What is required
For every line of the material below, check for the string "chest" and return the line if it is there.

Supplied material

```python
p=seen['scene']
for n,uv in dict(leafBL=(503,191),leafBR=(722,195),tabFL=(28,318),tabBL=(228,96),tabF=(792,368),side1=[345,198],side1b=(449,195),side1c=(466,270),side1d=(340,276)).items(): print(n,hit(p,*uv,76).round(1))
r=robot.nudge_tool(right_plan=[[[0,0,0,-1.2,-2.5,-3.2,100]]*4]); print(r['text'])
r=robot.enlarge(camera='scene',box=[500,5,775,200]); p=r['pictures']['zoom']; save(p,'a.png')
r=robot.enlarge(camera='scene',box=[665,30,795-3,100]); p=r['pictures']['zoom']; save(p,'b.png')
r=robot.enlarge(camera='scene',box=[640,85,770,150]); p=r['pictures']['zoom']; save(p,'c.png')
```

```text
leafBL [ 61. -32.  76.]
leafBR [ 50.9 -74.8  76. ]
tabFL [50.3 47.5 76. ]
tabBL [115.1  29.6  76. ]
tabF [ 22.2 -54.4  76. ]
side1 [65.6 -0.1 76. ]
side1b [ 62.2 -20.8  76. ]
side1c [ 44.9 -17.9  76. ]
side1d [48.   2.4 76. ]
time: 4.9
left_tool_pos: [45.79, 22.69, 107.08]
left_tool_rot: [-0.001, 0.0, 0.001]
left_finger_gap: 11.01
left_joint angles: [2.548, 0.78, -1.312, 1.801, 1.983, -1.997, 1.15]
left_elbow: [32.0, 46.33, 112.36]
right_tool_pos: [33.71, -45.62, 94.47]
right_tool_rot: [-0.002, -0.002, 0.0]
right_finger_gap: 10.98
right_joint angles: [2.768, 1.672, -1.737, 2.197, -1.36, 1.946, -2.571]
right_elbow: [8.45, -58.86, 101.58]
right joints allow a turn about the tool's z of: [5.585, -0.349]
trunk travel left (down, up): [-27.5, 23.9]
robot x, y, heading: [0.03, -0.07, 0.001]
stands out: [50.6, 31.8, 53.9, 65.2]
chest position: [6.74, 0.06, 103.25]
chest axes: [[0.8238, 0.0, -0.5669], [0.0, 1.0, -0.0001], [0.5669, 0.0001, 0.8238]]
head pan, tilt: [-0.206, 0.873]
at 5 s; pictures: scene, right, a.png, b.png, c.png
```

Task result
chest position: [6.74, 0.06, 103.25]
chest axes: [[0.8238, 0.0, -0.5669], [0.0, 1.0, -0.0001], [0.5669, 0.0001, 0.8238]]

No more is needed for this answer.